Like the MTR in Hong Kong, the MRT in Singapore was built all in one hit in the late 80's and is the second oldest metro system in South Asia after Manila.  There's a total of 64 stations, not that I'm going to attempt to cover them all in the day that we have, but I can certainly collect a few.  We buy SMRT cards, a pre-paid system like Oyster, which deducts a fare calculated on how far you've travelled each journey.  We'll have wasted the non-refundable deposit on the card as it's not really meant for a tourist on a day's jaunting, but is a quicker option than buying single fares each trip, plus the cards are valid for 7 years so I have until 2014 to pop back and clean up the remaining stations.  City Hall is just round the corner from the hotel, so from there we travel to Dhoby Ghaut





There's a uniformity to the stations, not only do they all look the same, but they all look just like Hong Kong - smooth, low-ceilinged marble rectangular spaces.  We nip outside briefly, to fulfill the rules of passing through the ticket barrier, before changing lines to Orchard Station.

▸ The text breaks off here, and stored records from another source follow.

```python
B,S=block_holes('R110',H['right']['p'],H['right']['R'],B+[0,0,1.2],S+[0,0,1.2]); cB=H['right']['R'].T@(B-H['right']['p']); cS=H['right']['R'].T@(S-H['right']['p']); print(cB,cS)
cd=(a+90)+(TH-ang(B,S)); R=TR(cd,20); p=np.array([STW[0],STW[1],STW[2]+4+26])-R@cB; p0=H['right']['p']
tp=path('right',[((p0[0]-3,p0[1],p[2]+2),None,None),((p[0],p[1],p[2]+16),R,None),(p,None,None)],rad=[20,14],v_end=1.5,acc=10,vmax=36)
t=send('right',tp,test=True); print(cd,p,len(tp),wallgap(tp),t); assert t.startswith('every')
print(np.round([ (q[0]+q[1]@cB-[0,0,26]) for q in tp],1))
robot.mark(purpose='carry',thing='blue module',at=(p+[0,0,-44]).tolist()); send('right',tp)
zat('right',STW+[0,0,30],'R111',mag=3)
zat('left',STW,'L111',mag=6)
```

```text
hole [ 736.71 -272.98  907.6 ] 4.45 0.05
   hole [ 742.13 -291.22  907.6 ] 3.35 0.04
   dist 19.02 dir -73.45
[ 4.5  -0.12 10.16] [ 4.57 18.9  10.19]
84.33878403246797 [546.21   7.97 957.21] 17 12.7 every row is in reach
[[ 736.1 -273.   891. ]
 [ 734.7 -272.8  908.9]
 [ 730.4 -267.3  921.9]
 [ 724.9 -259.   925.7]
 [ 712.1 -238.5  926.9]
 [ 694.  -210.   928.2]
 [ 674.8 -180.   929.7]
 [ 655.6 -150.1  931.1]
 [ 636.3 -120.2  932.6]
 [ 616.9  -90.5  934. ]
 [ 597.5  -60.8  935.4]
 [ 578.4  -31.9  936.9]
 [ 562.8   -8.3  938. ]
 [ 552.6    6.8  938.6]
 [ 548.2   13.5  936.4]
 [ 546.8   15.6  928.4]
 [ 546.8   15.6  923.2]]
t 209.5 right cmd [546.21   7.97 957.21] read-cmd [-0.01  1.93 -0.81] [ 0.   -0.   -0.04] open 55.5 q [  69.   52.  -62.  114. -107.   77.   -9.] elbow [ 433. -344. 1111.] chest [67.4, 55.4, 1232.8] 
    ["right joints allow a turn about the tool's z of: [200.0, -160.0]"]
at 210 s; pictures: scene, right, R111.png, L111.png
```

Currently this is the closest station to the Botanical Gardens, which have been strongly recommended as a thing to do if you only have a short time in the city.

We walk the rest of the way, about 2km, as the Botanical Gardens MRT station isn't due to open until 2010.  It's slow going as not used to the weather, but walking a city is the best way to actually get a feel for the place. We muse along window shopping, looking at the buildings and generally soaking it all up, just as clothes are soaking up the damp.  The mass of growing things that I am used to seeing only in doctor's surgeries is astounding. The sheer volume of green matter, all rejoicing in the warmth and water and growing with damn near visible vigor is just exhilarating.

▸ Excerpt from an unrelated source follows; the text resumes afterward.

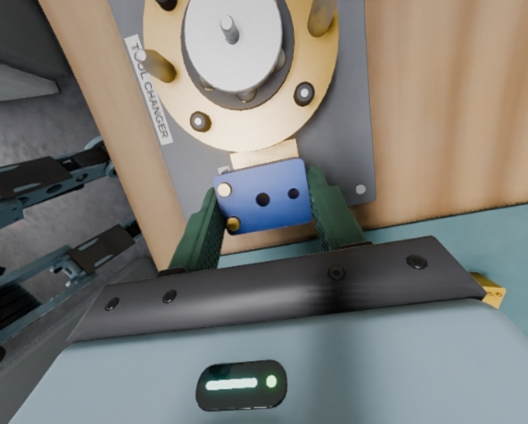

Still the flowers are pretty...


Slightly sodden, we take a cab to Clarke Quay, which is supposed to be a funky  downtown hotspot of fun, but I guess that's in the evening, because it's lunchtime and the places is deserted.  It is funky though - huge parasols cover the space over the street, there are enormous bizarre air-conditioning ducts, and street level fountains to play in - I figure I can't actually get much damper so splash about in them.



The bridge has been decorated for the Autumn festival with figures and scuptures in silk stretched across frames ...everything's wired up, so by night it must be illuminated...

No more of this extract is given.